In the backdrop of legal setbacks in high-profile corruption cases like 2G spectrum scam and Aircel-Maxis deal, the government had strengthened the Prevention of Money Laundering Act (PMLA) in July this year.
In December 2017, Special Judge O P Saini of a Delhi special court had acquitted all accused in the CBI’s 2G case and discharged those in the Aircel-Maxis case. As the predicate offence (the offence that is part of a larger offence) fell, Saini had simply dismissed the ED’s money laundering investigations. The ED had challenged this in the High Court, and sought that the law be amended to let money laundering be free of predicate offences.
In July 2019, the government widened the definition of ‘proceeds of crime’ in the form of amendments to the Finance Bill, 2019.
The ramification of the definition was two-fold. First, the ED could now prosecute persons or entities, even if the ‘proceeds of crime’ were not under the PMLA. This meant ‘proceeds of crime’ were no more a standalone crime under the PMLA and assets created through any criminal activity were treated as ‘proceeds of crime’.
More importantly, the government also deleted provisions related to search and seizure in the PMLA, doing away with the pre-requisite of an FIR or chargesheet by other agencies authorised to probe the offences listed in the PMLA.

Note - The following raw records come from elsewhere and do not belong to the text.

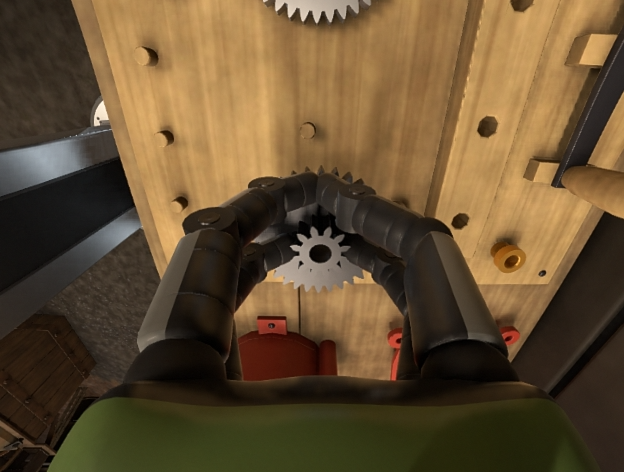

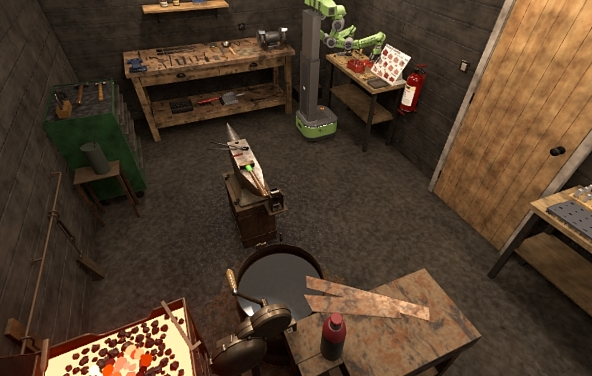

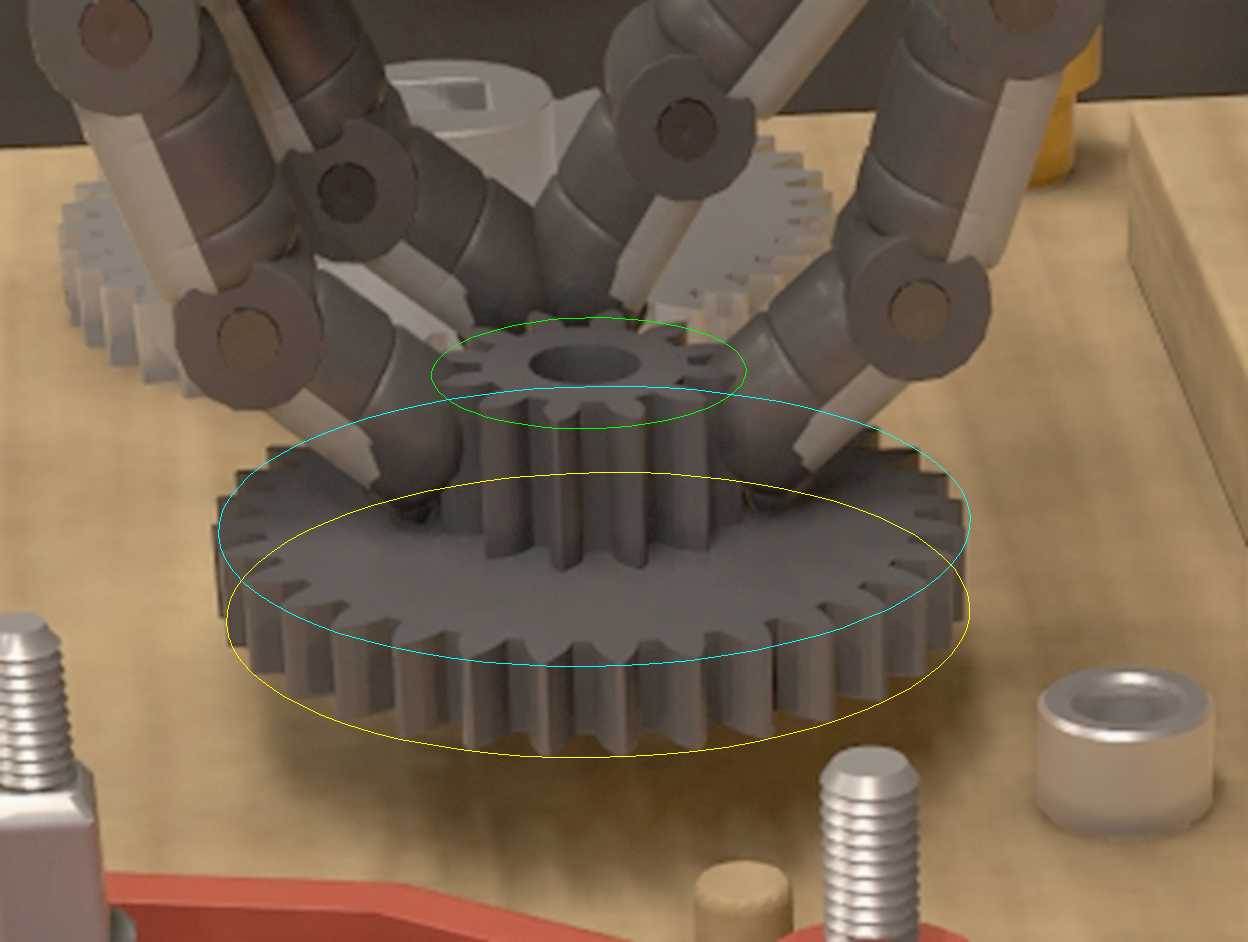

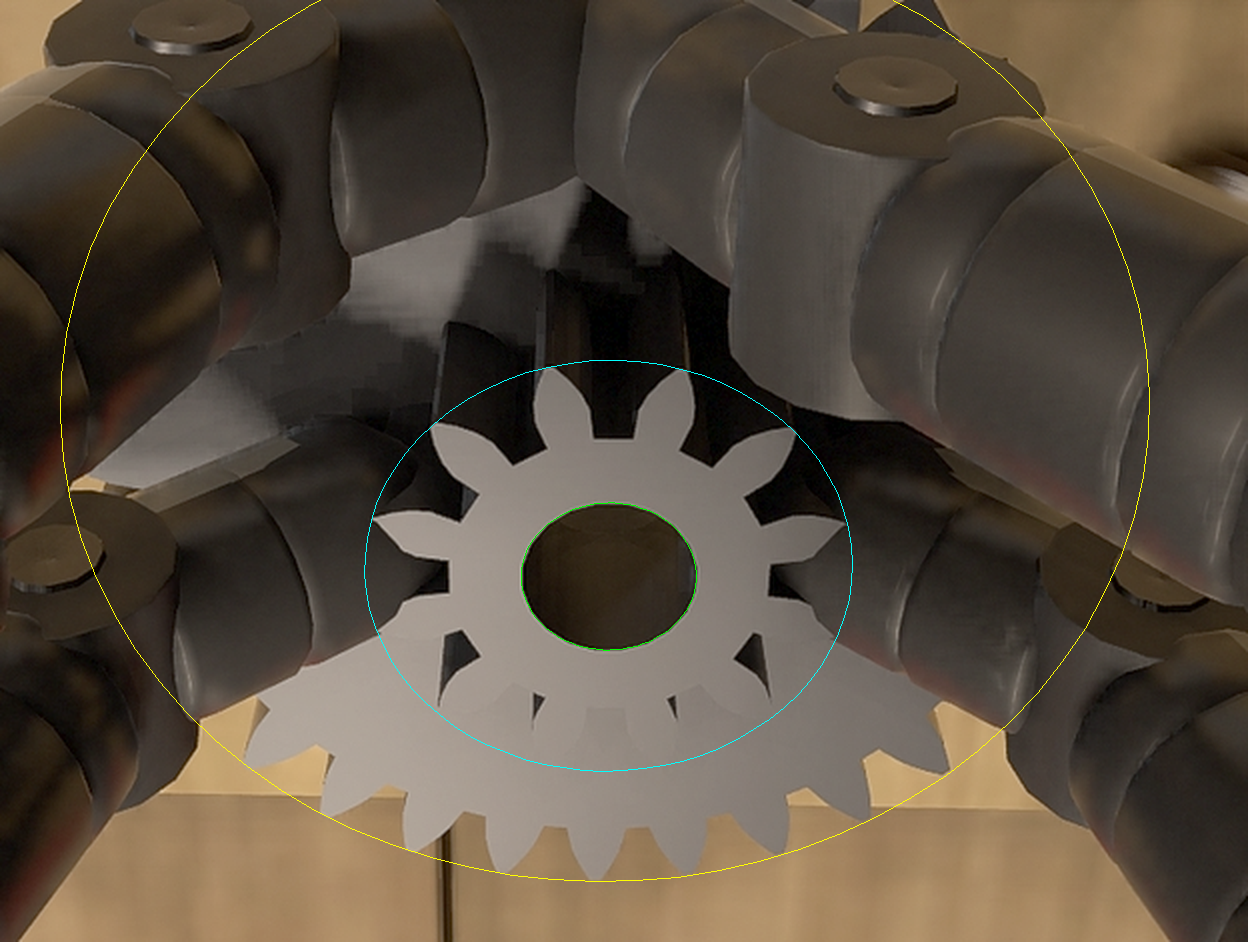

The other amendment related to the insertion of an explanation in Section 44 of the PMLA. “A new proviso is being added to only make sure that where a case exists in one court and hearings are going on there, and where in a different court there could be proceedings happening, this cannot be clubbed together and treated as one,” the Bill said.
This meant proceedings initiated by the IT against Shivakumar, for example, would be treated separately from the money laundering case under the PMLA.